Many of my progressive friends want to prod John Kerry . I agree that he needs to more clearly differentiate himself from Bush and he must not take for granted the votes of veryone fed up with the current regime. Young people and other undecided voters particularly need clarity or else they will be tempted not to vote or to vote for Nader.

However I cant help bt be optimisitc (sic) about Kerry. I think he has more of a common touch that his overly formal speaking style owuld indicate. I like the old photos with John Lennon. I like the emotiuonsl (sic) connection he has to many fellow veterans, and I thought his silent dignififed(sic) appearence at the Reagan library was exactly the right touch.

I guess that's why he thought Jerry Springer was a better fit for AAR than the Presidential Palm Pilot, Morning Remembrance, and Rapture Watch.

Jon Larsen, former Morning Sedition producer, weighed in on the Goldberg/Green connection upon announcement of Morning Sedition's cancellation:

Rather than more of Sedition's comedy, Goldberg wanted the show to interview former NYC mayoral candidate Mark Green.

After I was gone, Green started showing up on Sedition with such frequency that it led the consistently-favorable magazine TimeOut NY to make its first negative comments about the show, with a dig about Green's frequency as a guest.

Larsen's remarks, written long before Mark Green figured into the Air America ownership equation, are ominous, particularly given Danny Goldberg's status as a donor to Green's 1998 Senate campaign.

I hate to give axe-grinder Brian Maloney of Radio Equalizer any credit for anything, and I'm not going to give him the dignity of a link (you can look it up for yourself), but he did have some information in April 2006 about the amount of money Goldberg stood to receive after destroying AAR's programming and then jumping ship:

While exiting day-to-day operations at Air America, Goldberg will continue in a minor, contractually-based role, working one day a week from home. Through the end of 2006, he'll be paid $400,000 on an annualized basis for his temporary role as "Vice-Chair".

In addition, he'll receive $400,000 in deferred compensation covering 2005, $100,000 to cover 2006 travel and entertainment, plus ongoing clerical support.
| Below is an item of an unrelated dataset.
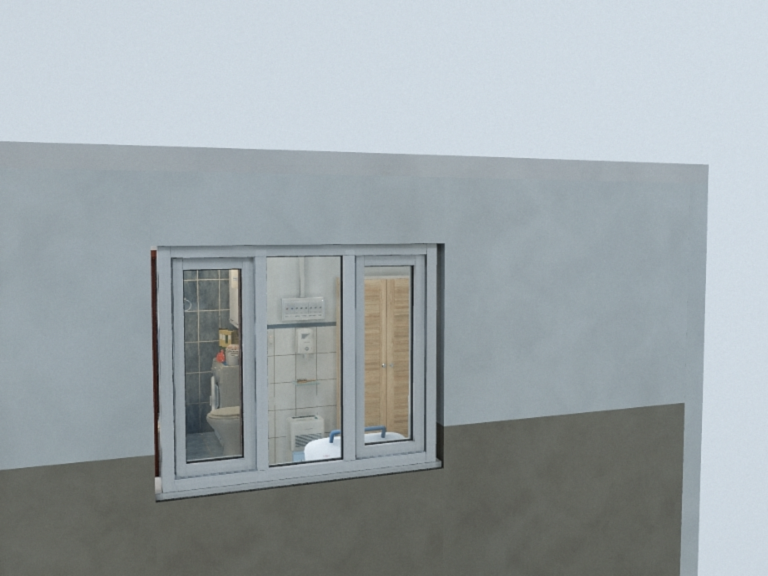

An initial share award representing 2% of the company will now become fully vested.

Which just goes to show you that it isn't just good staunch Republicans like Lee Raymond and William Nardelli who can wreck a company and then ride off with a nice golden parachute.

So given the history of mutual back-scratching between Mark Green and Danny Goldberg, and given the fact that Mark Green has zero radio operations experience and is, like Jeff Wilpon and indeed George W. Bush before him, being given a company by a wealthy relative to use as a plaything, you'll forgive me for being less than optimistic that the new owners are a harbinger of a return to the Golden Days of the Milfingtons, Lawton Smalls, and the days when we really believed Air America would make a difference.